From the results of Comparative Example 6, it can be seen that the use of the liquid polyisoprene according to the present invention instead of butadiene rubber in the blend composition of the existing styrene-butadiene rubber and butadiene rubber is poor wear resistance performance.

From the results of Comparative Example 7, it can be seen that even if the addition amount of the liquid polyisoprene according to the present invention is too small, the improvement in processing performance due to the addition of the liquid rubber cannot be expected sufficiently.

From the results of Comparative Example 8, it can be seen that the braking performance of the tire deteriorates rapidly when the content of the solution-polymerized styrene-butadiene rubber is small.

From the results of Comparative Example 9, when the amount of silica used is small, the processing surface is excellent, and the characteristics of the styrene-butadiene rubber prepared by solution polymerization having a high glass transition temperature can be well implemented, and the braking performance can be significantly improved. In addition, it can be seen that the wear resistance is drastically reduced due to the poor reinforcing effect.
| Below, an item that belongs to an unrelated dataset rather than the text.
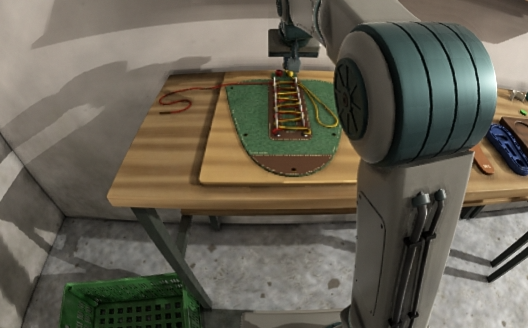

As described in detail above, a solution-polymerized styrene having a high glass transition temperature for a liquid polyisoprene rubber having a high molecular weight and having an appropriate molecular weight, the terminal of which is substituted by a hydroxyl group having high affinity with silica used as a reinforcing agent according to the present invention. The rubber composition obtained by further mixing butadiene rubber and butadiene rubber blends facilitates mixing and dispersing with silica, improves braking performance of the tire, and has no loss of wear performance and rolling resistance. Is suitable as.

Claims (1)

(Correction) A diene-based synthetic rubber prepared by solution polymerization, in which the styrene and butadiene are randomly arranged in a microstructure, and the aromatic oil is attached to 37.5 parts by weight with respect to the rubber solid content, and the Mooney viscosity of 100 ° C. is 70-80. 90 to 110 parts by weight of rubber having a glass transition temperature of -30 to -10 ° C and a diene-based rubber prepared by solution polymerization method, having a glass transition temperature of -100 to -110 ° C and having a fine structure It is a blend rubber composed of 10-14 parts by weight of butadiene rubber having a cis butadiene content of 96% or more and a Mooney viscosity of 55-65, and has a fine structure of 1,4 sheath structure and its molecular weight is 80,000-100,000. 100 parts by weight of rubber (based on rubber solids content) made by adding 10 to 20 parts by weight of polyisoprene liquid rubber whose terminal is substituted with a hydroxyl group; 80-100 parts by weight of silica having a CTAB value of 160 to 170 m 2 / g; And tire tread rubber composition with improved braking performance consisting of conventional additives.